Answered by Baroness Hayman of Ullock - Parliamentary Under-Secretary (Department for Environment, Food and Rural Affairs)

Defra published the Land Use Framework in March this year. The Framework set out the steps Government will take to increase private demand for the environmental services that farmers and land managers provide and ensure that public payments can be combined with private payments as recommended by the Corry Review.

The Landscape Recovery (LR) scheme pilot phase will help Defra understand how much private finance projects are able to secure from private nature markets and what areas of projects that funding supports. Defra will apply that learning across LR and other schemes where appropriate.

Defra will publish the Farming Roadmap later this year. It will set out the role of private finance alongside public funding in supporting farms to profitably meet environmental outcomes and increase long term productivity.


Written Question
Electric Vehicles: Motorcycles
Wednesday 22nd April 2026

Asked by: Baroness Ritchie of Downpatrick (Labour - Life peer)
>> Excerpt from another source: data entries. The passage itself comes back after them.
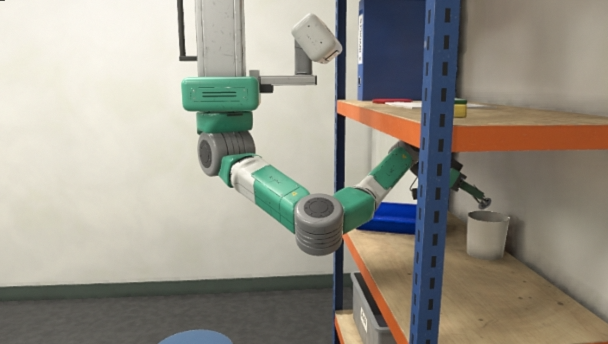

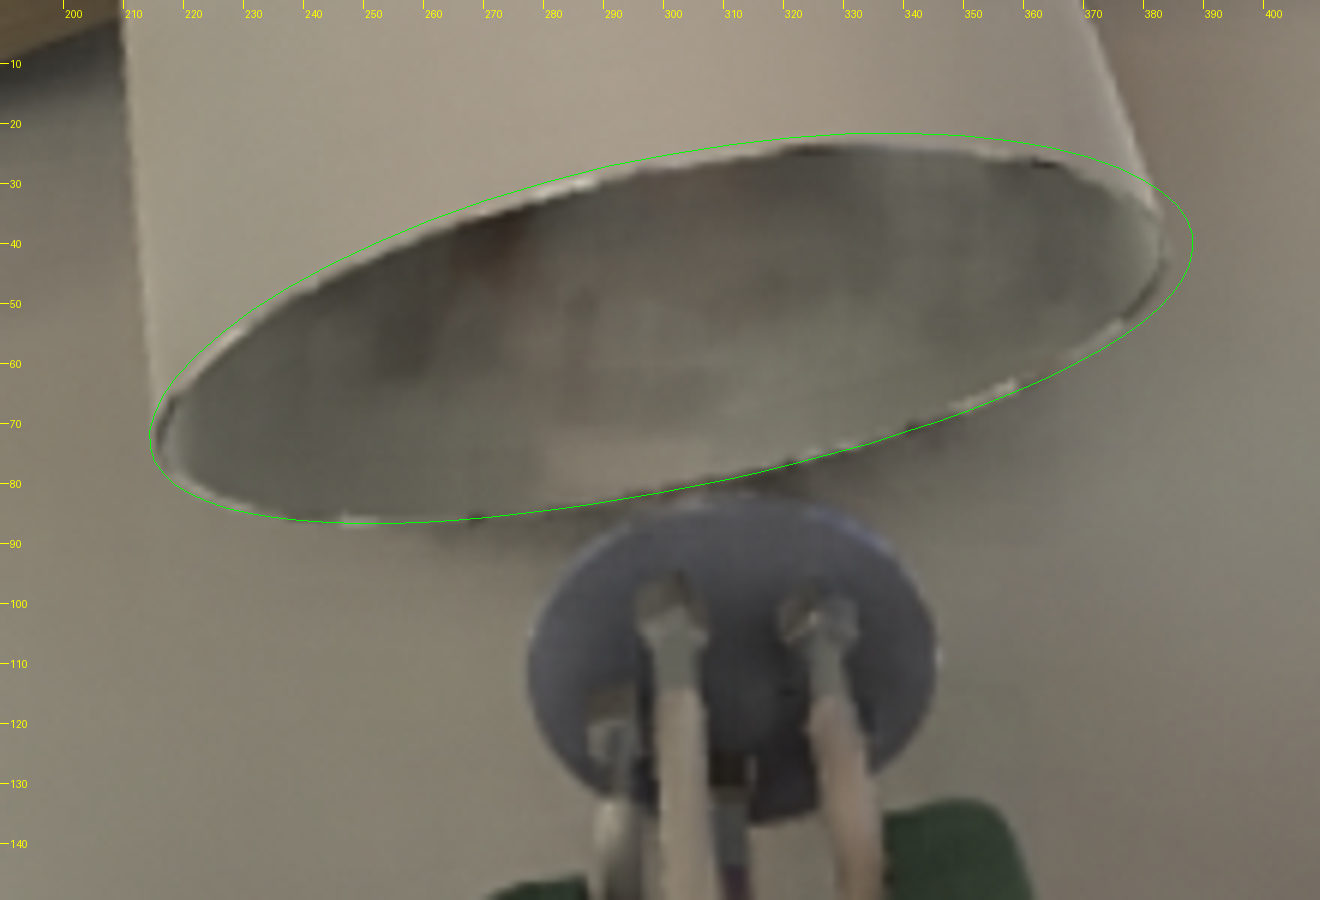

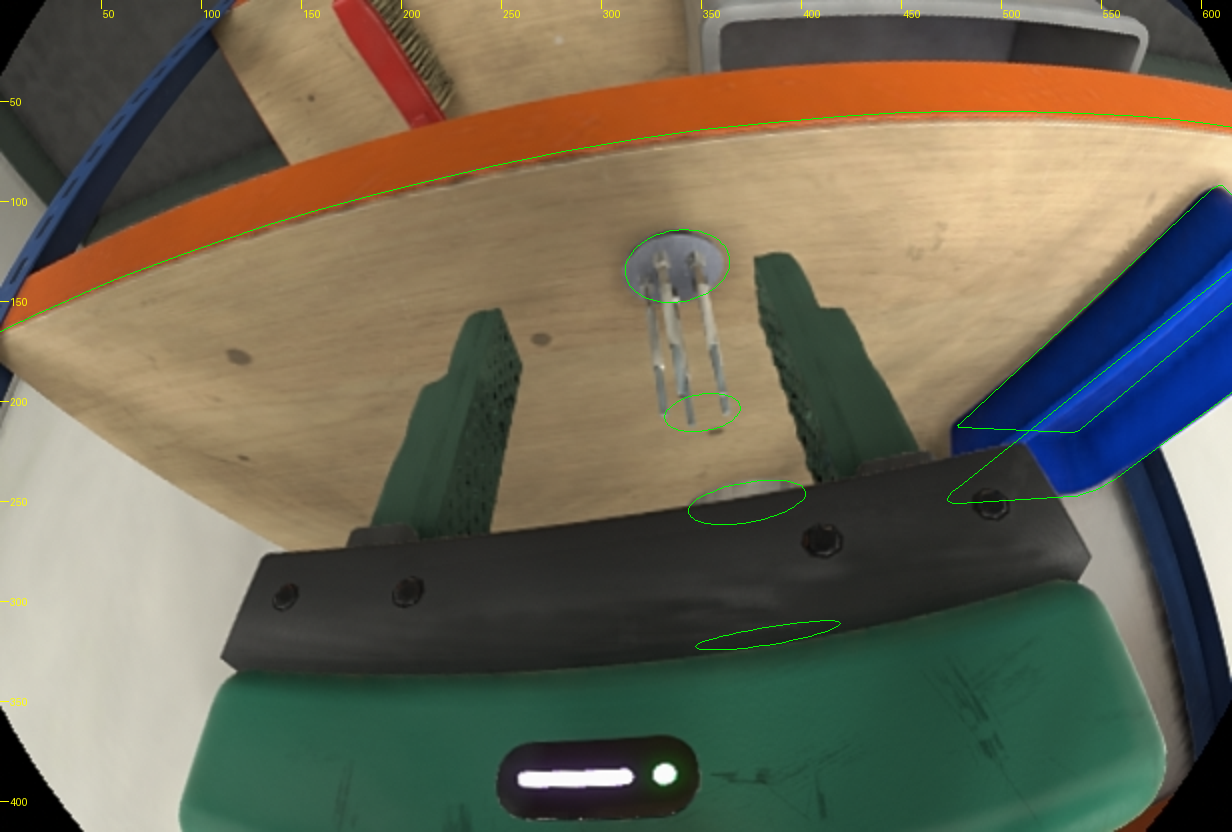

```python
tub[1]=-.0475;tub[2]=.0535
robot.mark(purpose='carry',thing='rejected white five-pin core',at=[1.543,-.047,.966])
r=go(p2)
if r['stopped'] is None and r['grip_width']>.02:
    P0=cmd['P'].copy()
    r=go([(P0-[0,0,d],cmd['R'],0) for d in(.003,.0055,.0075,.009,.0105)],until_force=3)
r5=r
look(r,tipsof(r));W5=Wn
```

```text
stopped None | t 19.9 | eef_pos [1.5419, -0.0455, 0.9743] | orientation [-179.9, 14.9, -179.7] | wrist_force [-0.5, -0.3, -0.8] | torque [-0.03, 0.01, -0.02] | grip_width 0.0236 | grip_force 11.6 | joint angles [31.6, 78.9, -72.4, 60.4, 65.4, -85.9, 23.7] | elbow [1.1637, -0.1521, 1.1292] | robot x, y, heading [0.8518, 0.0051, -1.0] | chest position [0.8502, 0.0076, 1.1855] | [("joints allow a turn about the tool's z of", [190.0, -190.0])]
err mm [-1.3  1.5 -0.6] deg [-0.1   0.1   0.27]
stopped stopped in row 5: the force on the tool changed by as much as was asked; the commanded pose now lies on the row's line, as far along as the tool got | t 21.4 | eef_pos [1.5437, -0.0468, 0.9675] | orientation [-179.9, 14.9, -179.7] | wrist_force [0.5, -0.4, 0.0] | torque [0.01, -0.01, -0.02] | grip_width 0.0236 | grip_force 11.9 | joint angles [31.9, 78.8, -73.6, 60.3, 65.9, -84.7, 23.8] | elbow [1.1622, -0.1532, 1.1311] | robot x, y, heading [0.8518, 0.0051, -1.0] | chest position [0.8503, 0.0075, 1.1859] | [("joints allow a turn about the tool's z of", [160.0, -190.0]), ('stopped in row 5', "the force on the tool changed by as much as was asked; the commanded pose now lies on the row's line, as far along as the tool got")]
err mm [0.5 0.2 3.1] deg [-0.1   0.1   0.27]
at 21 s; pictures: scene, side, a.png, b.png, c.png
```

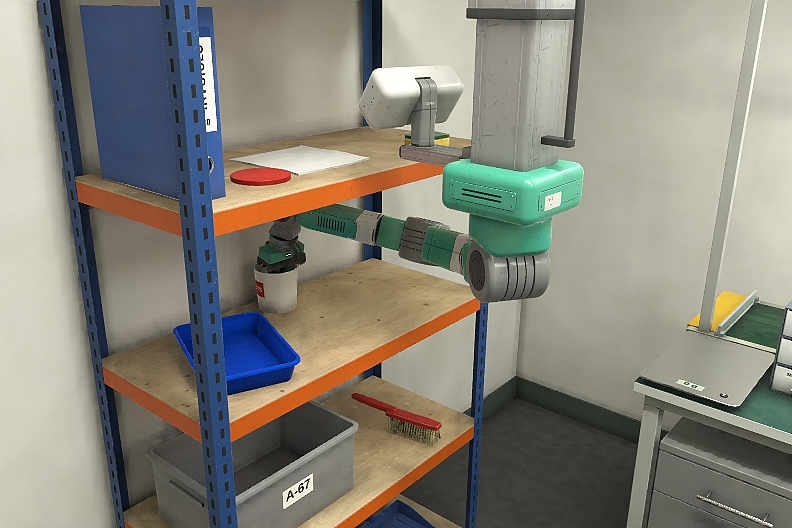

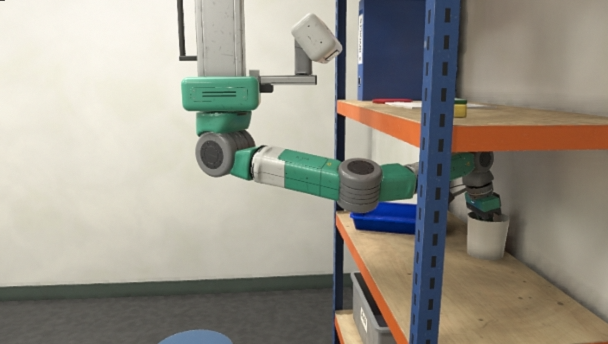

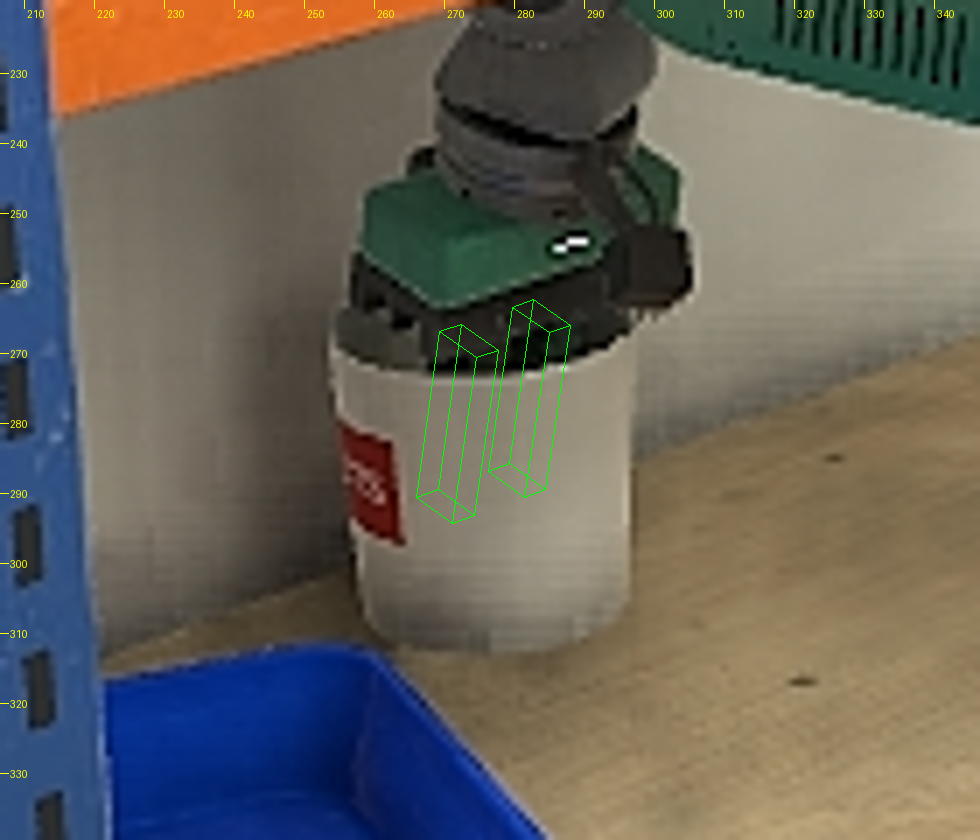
Question to the Department for Transport:

To ask His Majesty's Government what assessment they have made of the effectiveness of the Plug-In Motorcycle Grant

Answered by Lord Hendy of Richmond Hill - Minister of State (Department for Transport)

Between 2016 and grant closure, the Plug-in Motorcycle Grant supported over 15,500 zero emission vehicles.
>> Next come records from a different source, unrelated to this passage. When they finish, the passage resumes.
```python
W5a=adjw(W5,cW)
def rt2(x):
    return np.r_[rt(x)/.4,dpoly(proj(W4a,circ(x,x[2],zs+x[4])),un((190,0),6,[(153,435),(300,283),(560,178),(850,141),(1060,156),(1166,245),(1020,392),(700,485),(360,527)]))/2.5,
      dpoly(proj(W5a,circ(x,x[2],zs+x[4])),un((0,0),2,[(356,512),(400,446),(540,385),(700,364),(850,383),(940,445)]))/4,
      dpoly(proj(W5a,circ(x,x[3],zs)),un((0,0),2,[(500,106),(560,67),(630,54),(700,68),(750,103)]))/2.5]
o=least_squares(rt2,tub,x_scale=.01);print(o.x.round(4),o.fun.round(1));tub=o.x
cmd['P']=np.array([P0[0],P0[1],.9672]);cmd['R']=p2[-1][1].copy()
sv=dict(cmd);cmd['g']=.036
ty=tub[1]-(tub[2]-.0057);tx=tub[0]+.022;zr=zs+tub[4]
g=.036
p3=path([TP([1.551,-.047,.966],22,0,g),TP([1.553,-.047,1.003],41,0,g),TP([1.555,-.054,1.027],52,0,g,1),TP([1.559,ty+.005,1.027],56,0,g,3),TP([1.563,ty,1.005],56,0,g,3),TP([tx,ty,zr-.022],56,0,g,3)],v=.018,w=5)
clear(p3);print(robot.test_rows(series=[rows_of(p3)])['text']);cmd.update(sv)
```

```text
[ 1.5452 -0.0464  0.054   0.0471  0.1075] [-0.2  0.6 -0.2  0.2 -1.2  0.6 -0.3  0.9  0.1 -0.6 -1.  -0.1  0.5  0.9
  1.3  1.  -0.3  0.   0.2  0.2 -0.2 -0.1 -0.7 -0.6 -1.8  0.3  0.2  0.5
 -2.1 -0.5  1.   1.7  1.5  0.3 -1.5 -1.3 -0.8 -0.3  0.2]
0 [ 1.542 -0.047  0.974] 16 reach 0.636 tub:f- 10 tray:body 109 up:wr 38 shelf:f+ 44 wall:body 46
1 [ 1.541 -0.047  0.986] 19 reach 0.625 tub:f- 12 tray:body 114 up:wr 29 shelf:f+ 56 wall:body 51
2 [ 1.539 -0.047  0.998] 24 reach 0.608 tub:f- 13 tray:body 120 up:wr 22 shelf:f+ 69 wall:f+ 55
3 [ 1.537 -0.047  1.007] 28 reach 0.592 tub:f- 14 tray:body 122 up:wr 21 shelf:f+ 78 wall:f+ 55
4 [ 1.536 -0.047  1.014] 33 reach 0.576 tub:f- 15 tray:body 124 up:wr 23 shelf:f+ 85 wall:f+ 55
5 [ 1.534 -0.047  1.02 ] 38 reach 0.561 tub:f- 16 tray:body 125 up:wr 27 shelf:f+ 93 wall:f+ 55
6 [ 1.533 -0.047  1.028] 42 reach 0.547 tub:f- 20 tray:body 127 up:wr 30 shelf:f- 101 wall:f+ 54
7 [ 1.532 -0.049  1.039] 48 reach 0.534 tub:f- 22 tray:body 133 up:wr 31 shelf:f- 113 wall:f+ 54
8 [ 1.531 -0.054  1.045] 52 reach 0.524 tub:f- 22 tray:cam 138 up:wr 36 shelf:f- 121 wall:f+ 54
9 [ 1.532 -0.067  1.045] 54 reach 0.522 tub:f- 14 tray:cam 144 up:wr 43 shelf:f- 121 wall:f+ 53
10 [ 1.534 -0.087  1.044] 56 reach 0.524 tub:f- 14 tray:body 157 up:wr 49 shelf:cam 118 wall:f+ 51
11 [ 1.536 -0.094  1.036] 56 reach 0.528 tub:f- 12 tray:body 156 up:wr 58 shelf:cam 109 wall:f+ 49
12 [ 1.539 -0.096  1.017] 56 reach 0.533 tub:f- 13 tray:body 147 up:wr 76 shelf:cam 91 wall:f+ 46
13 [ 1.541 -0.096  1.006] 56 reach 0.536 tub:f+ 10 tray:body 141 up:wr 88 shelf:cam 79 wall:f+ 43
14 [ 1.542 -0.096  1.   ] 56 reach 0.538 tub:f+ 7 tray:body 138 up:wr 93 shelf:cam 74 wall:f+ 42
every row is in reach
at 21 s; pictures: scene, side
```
Ending the £500 per vehicle Plug-in Motorcycle Grant is not expected to have a significant impact on uptake of zero emission motorcycles or on riders. The Government, working with industry, will continue to monitor the development of the zero emission motorcycle market and the need for any further interventions on an ongoing basis.

The Government continues to focus available funding to the areas where it can have the greatest impact.


Written Question
Electric Vehicles: Motorcycles
Wednesday 22nd April 2026

Asked by: Baroness Ritchie of Downpatrick (Labour - Life peer)

Question to the Department for Transport:

To ask His Majesty's Government why they have made the decision to end the Plug-in Motorcycle Grant.

Answered by Lord Hendy of Richmond Hill - Minister of State (Department for Transport)

Between 2016 and grant closure, the Plug-in Motorcycle Grant supported over 15,500 zero emission vehicles.

Ending the £500 per vehicle Plug-in Motorcycle Grant is not expected to have a significant impact on uptake of zero emission motorcycles or on riders. The Government, working with industry, will continue to monitor the development of the zero emission motorcycle market and the need for any further interventions on an ongoing basis.

The Government continues to focus available funding to the areas where it can have the greatest impact.